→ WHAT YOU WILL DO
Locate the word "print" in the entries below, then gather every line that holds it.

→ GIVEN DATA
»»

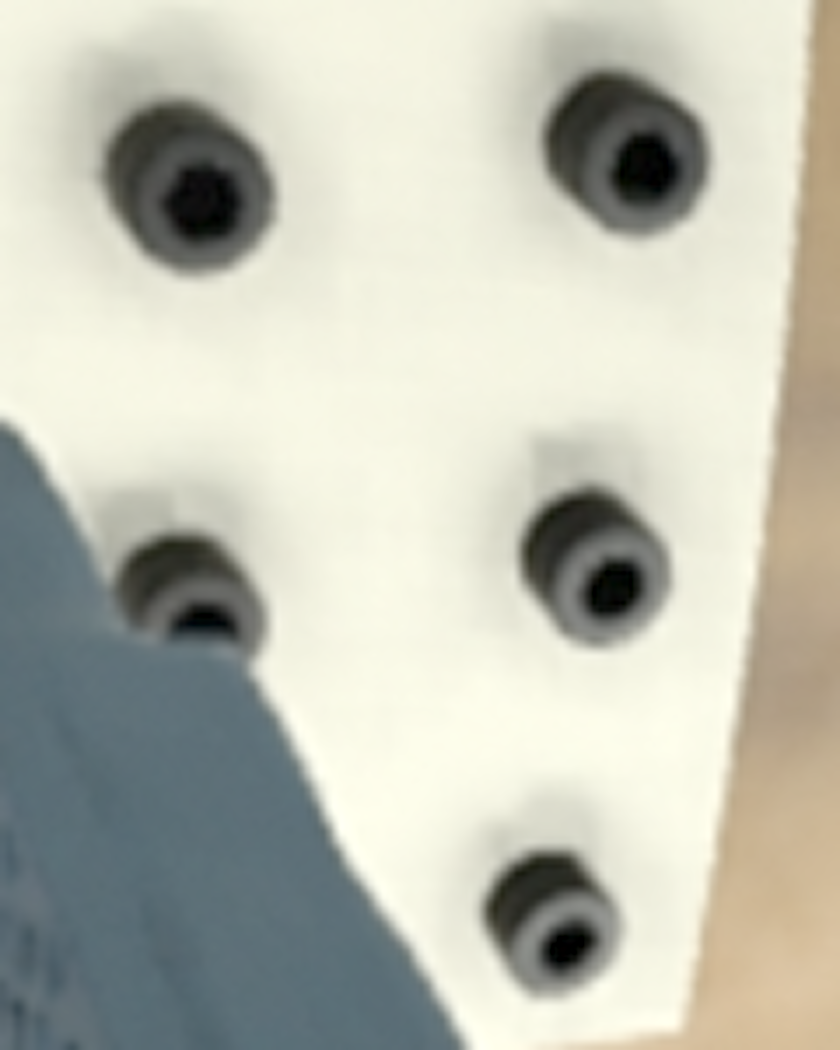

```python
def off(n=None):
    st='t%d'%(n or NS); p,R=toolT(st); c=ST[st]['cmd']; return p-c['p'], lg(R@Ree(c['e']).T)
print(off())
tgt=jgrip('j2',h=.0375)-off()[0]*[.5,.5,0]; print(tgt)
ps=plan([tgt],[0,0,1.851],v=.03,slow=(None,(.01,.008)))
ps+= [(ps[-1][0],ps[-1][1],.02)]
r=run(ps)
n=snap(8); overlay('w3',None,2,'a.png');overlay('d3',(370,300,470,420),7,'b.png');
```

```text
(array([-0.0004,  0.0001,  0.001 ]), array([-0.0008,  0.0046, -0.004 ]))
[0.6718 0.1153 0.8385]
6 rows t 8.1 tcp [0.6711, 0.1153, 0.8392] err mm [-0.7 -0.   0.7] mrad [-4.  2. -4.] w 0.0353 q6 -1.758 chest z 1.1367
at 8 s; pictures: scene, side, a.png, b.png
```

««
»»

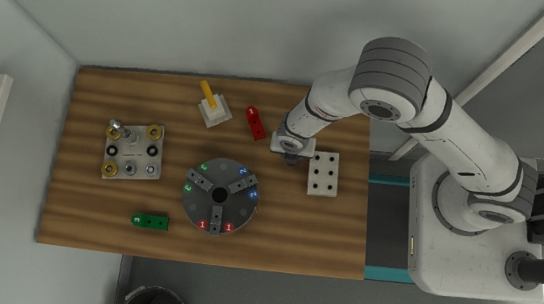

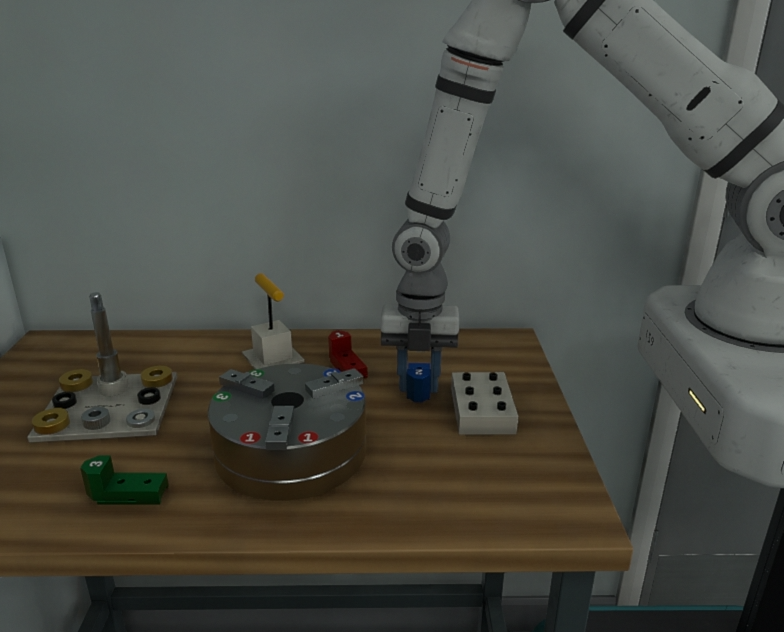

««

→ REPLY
print(off())
tgt=jgrip('j2',h=.0375)-off()[0]*[.5,.5,0]; print(tgt)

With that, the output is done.